Game of Life · Optimal Solution

Encode transitions in-place, then decode.

Conway's Game of Life applies four rules simultaneously to every cell in a matrix to produce the next generation. Underpopulation: a live cell with fewer than 2 live neighbors dies. Survival: a live cell with 2 or 3 neighbors lives on. Overcrowding: a live cell with more than 3 neighbors dies. Reproduction: a dead cell with exactly 3 live neighbors becomes alive. The challenge: compute the next state in place, without an extra copy of the board.


Interactive

Watch the algorithm run


Concept

The Simultaneous Update Problem

If you update each cell immediately, later cells see a mix of old and new states when counting neighbors. A cell that should survive might die because its neighbor was already killed, or a dead cell might incorrectly spring to life because a neighbor was just born.

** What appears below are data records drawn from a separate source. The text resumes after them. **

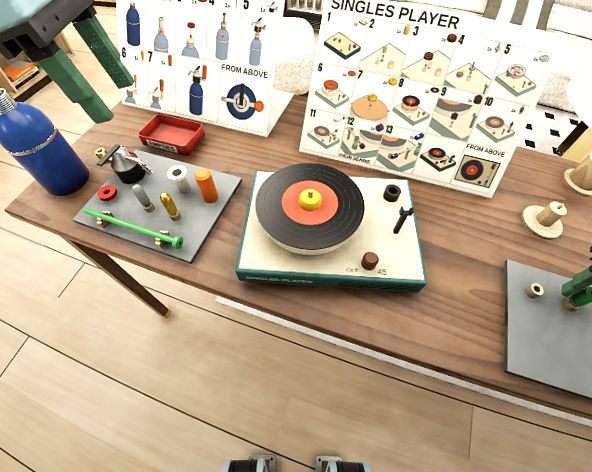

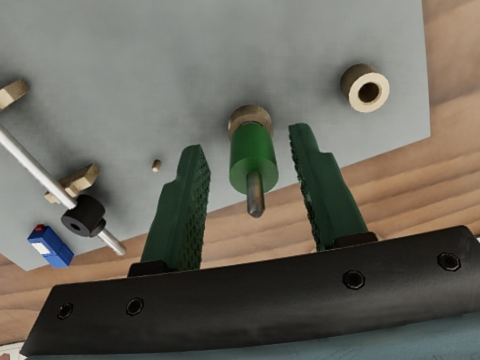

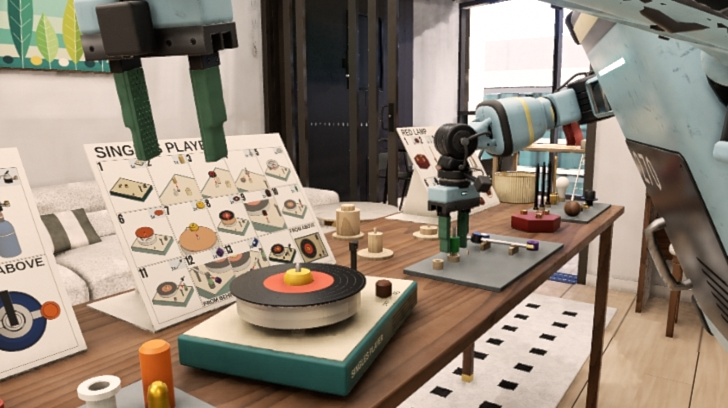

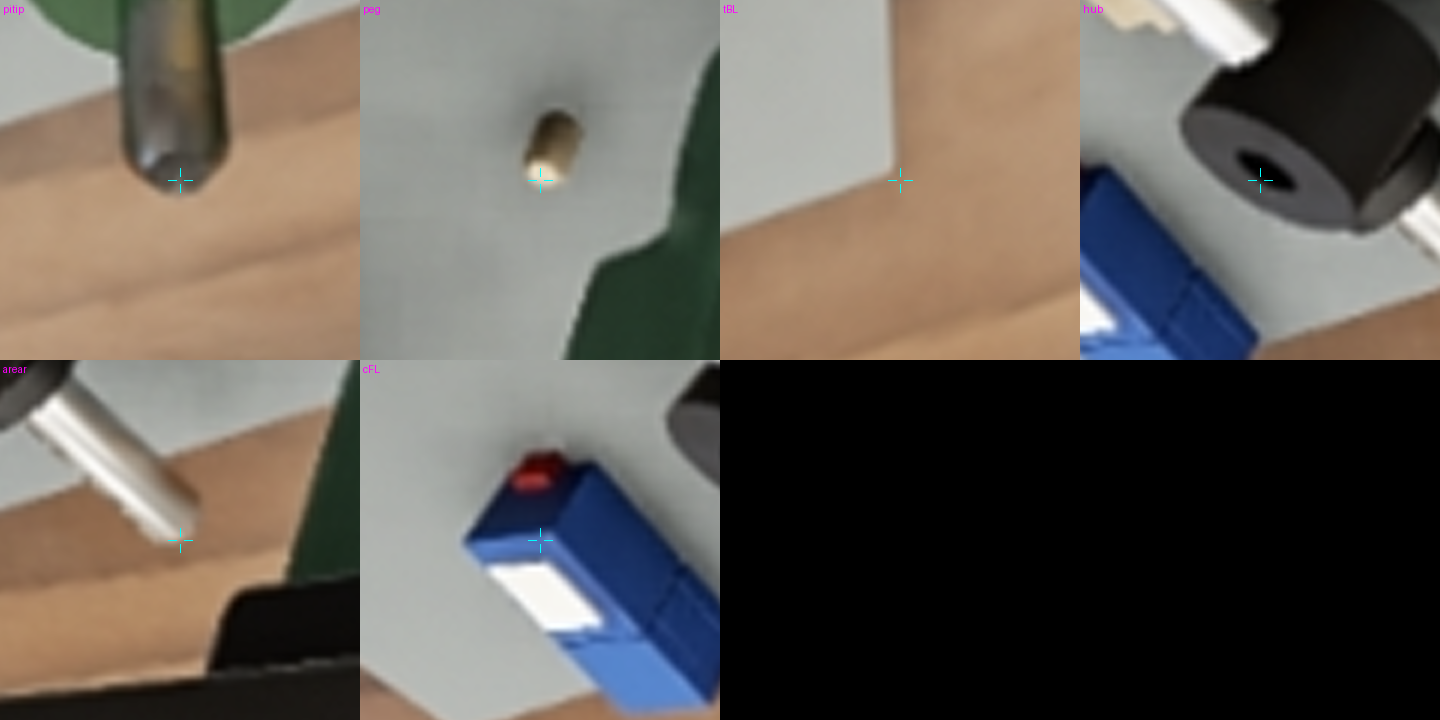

Every cell must see the original generation, not the partially-updated board. We need a way to record decisions without destroying the information that remaining cells still need to read.


Algorithm

Transitional Encoding

Transitional codes (−1 for dying, 2 for born) let us record decisions without destroying information that remaining cells need to read.

  1. 1

    Encode transitions

    For each cell, count its live neighbors using abs(value) == 1 to read original state. Mark dying cells as −1 and newborn cells as 2.

  2. 2

    Apply the rules

    Live cells with fewer than 2 or more than 3 neighbors → −1 (dying). Dead cells with exactly 3 neighbors → 2 (born). All others stay.

  3. 3

    Cleanup pass

    Sweep the entire board: convert positive values to 1, everything else to 0. The next generation is now in place.


Edge Cases

Why Abs(value) == 1?

Understanding boundary behavior is as important as the main algorithm path.

Why abs(value) == 1?

A dying cell holds −1, and abs(−1) = 1 — it still registers as originally alive. A newborn cell holds 2, and abs(2) ≠ 1 — it still registers as originally dead.

Border cells

Cells at the edges have fewer than 8 neighbors. The neighbor-counting loop must check array bounds — out-of-bounds neighbors simply don't exist.


Complexity

Complexity

Time: O(m × n) — two passes over the matrix.
Space: O(1) — encodings stored in-place.